ITU Telecommunication Standardization Sector		Document AVC-832

STUDY GROUP 15
____________________


Yokosuka, 24-27 October 1995


Question(s):	2/15

Source:		TU Berlin / TELES GmbH
		Joerg Ott / Peter Kratz		Voice: +49 30 314-73389
		{jo,kratz}@cs.tu-berlin.de	Fax:   +49 30 314-25156

Title:		Comments on drafts H.22Z and H.323
		TUB/TEL-03-A

Document:	AVC-832

Purpose:	Information / Discussion



1.  Introduction

This contribution presents some of our comments on the draft
recommendations H.323 (revision #5) and H.22Z (revision #3).



2.  General comments

What is the H.22Z multiplex?  To our understanding, H.22Z defines how to
make use of existing protocols to create a multimedia connection
between H.323 terminals / gateways (and control connections to the
gatekeeper).

There is -- for the time being -- no reason to have a separate H.22Z
header in conjunction with neither

- RTP/RTCP used for audio and video information (on top of UDP), nor
- Q.931 used on top of TCP with RFC1006, nor
- H.245 control channel on top of TCP with RFC1006, nor
- T.120 data information X.224/RFC1006/ (according to T.123)

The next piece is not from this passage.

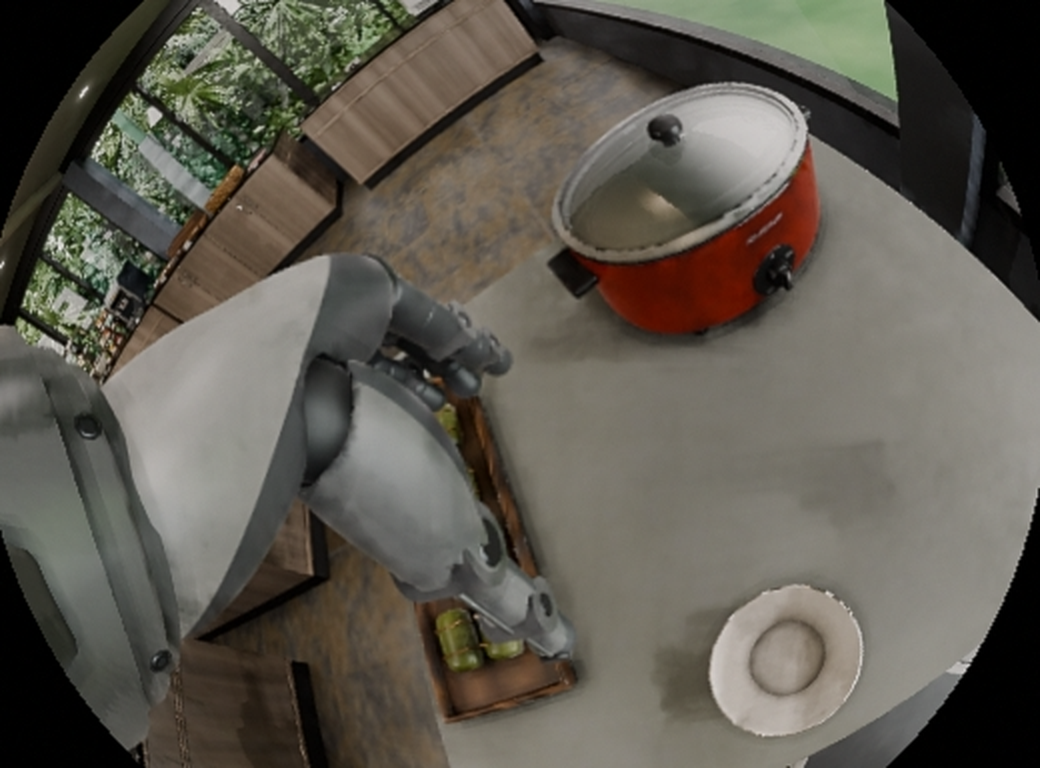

(refer also to figure 4 of AVC-830).

The H.22Z header is so far only useful for communication with the
gatekeeper.  In addition, we have identified in AVC-830 (section 3.1.4.)
some kind of initialization PDU to identify what a particular connection
shall be used for.  This would definitively belong into the scope of
H.323 PDU definitions.  However, re-encapsulating every packet transmitted
in the LAN using a generic H.22Z header seems to be unnecessary overhead
to us.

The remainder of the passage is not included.